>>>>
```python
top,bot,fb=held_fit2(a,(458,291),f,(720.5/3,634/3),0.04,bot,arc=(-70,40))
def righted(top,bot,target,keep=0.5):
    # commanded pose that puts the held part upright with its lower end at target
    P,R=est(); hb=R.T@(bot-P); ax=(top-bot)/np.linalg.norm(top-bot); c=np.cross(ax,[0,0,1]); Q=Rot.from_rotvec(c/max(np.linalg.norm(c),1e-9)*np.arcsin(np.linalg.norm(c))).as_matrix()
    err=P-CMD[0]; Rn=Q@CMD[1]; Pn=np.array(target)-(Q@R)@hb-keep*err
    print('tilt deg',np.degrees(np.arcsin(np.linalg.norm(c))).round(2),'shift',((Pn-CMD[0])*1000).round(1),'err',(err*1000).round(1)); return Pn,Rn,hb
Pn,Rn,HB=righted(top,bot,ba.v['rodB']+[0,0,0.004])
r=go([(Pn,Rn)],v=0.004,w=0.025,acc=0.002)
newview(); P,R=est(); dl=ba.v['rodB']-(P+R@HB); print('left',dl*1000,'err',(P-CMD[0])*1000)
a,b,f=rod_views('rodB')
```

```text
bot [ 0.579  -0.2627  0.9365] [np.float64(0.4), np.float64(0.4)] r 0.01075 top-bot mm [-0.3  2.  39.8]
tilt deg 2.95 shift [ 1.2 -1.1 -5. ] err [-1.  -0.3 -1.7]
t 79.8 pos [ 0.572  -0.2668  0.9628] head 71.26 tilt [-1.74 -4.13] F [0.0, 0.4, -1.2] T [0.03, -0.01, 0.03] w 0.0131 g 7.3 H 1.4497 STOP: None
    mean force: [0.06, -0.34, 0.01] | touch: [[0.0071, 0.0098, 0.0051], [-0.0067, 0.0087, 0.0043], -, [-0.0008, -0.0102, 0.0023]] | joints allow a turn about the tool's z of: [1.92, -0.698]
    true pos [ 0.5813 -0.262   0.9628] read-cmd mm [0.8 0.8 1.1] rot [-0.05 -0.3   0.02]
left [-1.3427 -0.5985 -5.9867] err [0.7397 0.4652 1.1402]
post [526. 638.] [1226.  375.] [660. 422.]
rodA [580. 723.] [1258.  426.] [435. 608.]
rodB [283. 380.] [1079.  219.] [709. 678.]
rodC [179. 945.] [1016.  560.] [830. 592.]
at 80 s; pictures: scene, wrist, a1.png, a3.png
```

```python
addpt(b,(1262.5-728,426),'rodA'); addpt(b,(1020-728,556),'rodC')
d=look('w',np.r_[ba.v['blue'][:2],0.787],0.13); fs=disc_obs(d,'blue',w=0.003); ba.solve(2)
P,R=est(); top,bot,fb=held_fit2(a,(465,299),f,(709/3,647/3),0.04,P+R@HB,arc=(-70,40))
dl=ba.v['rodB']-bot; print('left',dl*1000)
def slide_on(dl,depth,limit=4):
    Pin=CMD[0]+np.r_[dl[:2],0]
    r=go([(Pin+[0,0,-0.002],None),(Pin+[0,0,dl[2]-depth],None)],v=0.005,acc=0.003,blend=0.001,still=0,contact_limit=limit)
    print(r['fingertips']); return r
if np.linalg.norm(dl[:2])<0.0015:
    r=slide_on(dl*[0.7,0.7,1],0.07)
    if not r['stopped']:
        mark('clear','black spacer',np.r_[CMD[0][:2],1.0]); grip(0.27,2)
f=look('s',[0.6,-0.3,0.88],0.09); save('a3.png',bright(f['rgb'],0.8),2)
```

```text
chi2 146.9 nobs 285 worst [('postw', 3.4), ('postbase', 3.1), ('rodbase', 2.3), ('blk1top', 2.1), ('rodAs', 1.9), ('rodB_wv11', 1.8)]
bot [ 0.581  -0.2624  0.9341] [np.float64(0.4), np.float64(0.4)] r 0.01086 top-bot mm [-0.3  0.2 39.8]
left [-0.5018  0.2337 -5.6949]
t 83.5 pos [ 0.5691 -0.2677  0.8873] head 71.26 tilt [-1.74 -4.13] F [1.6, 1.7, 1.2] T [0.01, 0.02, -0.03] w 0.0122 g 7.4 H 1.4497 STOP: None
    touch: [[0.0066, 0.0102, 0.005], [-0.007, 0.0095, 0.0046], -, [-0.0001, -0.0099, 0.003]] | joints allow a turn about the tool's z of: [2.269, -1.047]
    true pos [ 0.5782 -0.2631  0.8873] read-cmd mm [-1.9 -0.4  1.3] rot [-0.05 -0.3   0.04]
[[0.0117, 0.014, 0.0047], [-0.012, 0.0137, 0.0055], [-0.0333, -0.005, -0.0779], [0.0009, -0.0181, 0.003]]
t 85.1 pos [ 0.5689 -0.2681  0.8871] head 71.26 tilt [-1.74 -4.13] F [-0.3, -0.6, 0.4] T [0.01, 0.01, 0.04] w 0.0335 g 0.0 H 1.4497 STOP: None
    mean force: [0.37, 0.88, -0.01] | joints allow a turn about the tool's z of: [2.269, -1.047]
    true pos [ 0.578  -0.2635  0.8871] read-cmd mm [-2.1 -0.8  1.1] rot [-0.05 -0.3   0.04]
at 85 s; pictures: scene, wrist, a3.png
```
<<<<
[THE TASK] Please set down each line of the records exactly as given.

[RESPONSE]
```python
top,bot,fb=held_fit2(a,(458,291),f,(720.5/3,634/3),0.04,bot,arc=(-70,40))
def righted(top,bot,target,keep=0.5):
    # commanded pose that puts the held part upright with its lower end at target
    P,R=est(); hb=R.T@(bot-P); ax=(top-bot)/np.linalg.norm(top-bot); c=np.cross(ax,[0,0,1]); Q=Rot.from_rotvec(c/max(np.linalg.norm(c),1e-9)*np.arcsin(np.linalg.norm(c))).as_matrix()
    err=P-CMD[0]; Rn=Q@CMD[1]; Pn=np.array(target)-(Q@R)@hb-keep*err
    print('tilt deg',np.degrees(np.arcsin(np.linalg.norm(c))).round(2),'shift',((Pn-CMD[0])*1000).round(1),'err',(err*1000).round(1)); return Pn,Rn,hb
Pn,Rn,HB=righted(top,bot,ba.v['rodB']+[0,0,0.004])
r=go([(Pn,Rn)],v=0.004,w=0.025,acc=0.002)
newview(); P,R=est(); dl=ba.v['rodB']-(P+R@HB); print('left',dl*1000,'err',(P-CMD[0])*1000)
a,b,f=rod_views('rodB')
```

```text
bot [ 0.579  -0.2627  0.9365] [np.float64(0.4), np.float64(0.4)] r 0.01075 top-bot mm [-0.3  2.  39.8]
tilt deg 2.95 shift [ 1.2 -1.1 -5. ] err [-1.  -0.3 -1.7]
t 79.8 pos [ 0.572  -0.2668  0.9628] head 71.26 tilt [-1.74 -4.13] F [0.0, 0.4, -1.2] T [0.03, -0.01, 0.03] w 0.0131 g 7.3 H 1.4497 STOP: None
    mean force: [0.06, -0.34, 0.01] | touch: [[0.0071, 0.0098, 0.0051], [-0.0067, 0.0087, 0.0043], -, [-0.0008, -0.0102, 0.0023]] | joints allow a turn about the tool's z of: [1.92, -0.698]
    true pos [ 0.5813 -0.262   0.9628] read-cmd mm [0.8 0.8 1.1] rot [-0.05 -0.3   0.02]
left [-1.3427 -0.5985 -5.9867] err [0.7397 0.4652 1.1402]
post [526. 638.] [1226.  375.] [660. 422.]
rodA [580. 723.] [1258.  426.] [435. 608.]
rodB [283. 380.] [1079.  219.] [709. 678.]
rodC [179. 945.] [1016.  560.] [830. 592.]
at 80 s; pictures: scene, wrist, a1.png, a3.png
```

```python
addpt(b,(1262.5-728,426),'rodA'); addpt(b,(1020-728,556),'rodC')
d=look('w',np.r_[ba.v['blue'][:2],0.787],0.13); fs=disc_obs(d,'blue',w=0.003); ba.solve(2)
P,R=est(); top,bot,fb=held_fit2(a,(465,299),f,(709/3,647/3),0.04,P+R@HB,arc=(-70,40))
dl=ba.v['rodB']-bot; print('left',dl*1000)
def slide_on(dl,depth,limit=4):
    Pin=CMD[0]+np.r_[dl[:2],0]
    r=go([(Pin+[0,0,-0.002],None),(Pin+[0,0,dl[2]-depth],None)],v=0.005,acc=0.003,blend=0.001,still=0,contact_limit=limit)
    print(r['fingertips']); return r
if np.linalg.norm(dl[:2])<0.0015:
    r=slide_on(dl*[0.7,0.7,1],0.07)
    if not r['stopped']:
        mark('clear','black spacer',np.r_[CMD[0][:2],1.0]); grip(0.27,2)
f=look('s',[0.6,-0.3,0.88],0.09); save('a3.png',bright(f['rgb'],0.8),2)
```

```text
chi2 146.9 nobs 285 worst [('postw', 3.4), ('postbase', 3.1), ('rodbase', 2.3), ('blk1top', 2.1), ('rodAs', 1.9), ('rodB_wv11', 1.8)]
bot [ 0.581  -0.2624  0.9341] [np.float64(0.4), np.float64(0.4)] r 0.01086 top-bot mm [-0.3  0.2 39.8]
left [-0.5018  0.2337 -5.6949]
t 83.5 pos [ 0.5691 -0.2677  0.8873] head 71.26 tilt [-1.74 -4.13] F [1.6, 1.7, 1.2] T [0.01, 0.02, -0.03] w 0.0122 g 7.4 H 1.4497 STOP: None
    touch: [[0.0066, 0.0102, 0.005], [-0.007, 0.0095, 0.0046], -, [-0.0001, -0.0099, 0.003]] | joints allow a turn about the tool's z of: [2.269, -1.047]
    true pos [ 0.5782 -0.2631  0.8873] read-cmd mm [-1.9 -0.4  1.3] rot [-0.05 -0.3   0.04]
[[0.0117, 0.014, 0.0047], [-0.012, 0.0137, 0.0055], [-0.0333, -0.005, -0.0779], [0.0009, -0.0181, 0.003]]
t 85.1 pos [ 0.5689 -0.2681  0.8871] head 71.26 tilt [-1.74 -4.13] F [-0.3, -0.6, 0.4] T [0.01, 0.01, 0.04] w 0.0335 g 0.0 H 1.4497 STOP: None
    mean force: [0.37, 0.88, -0.01] | joints allow a turn about the tool's z of: [2.269, -1.047]
    true pos [ 0.578  -0.2635  0.8871] read-cmd mm [-2.1 -0.8  1.1] rot [-0.05 -0.3   0.04]
at 85 s; pictures: scene, wrist, a3.png
```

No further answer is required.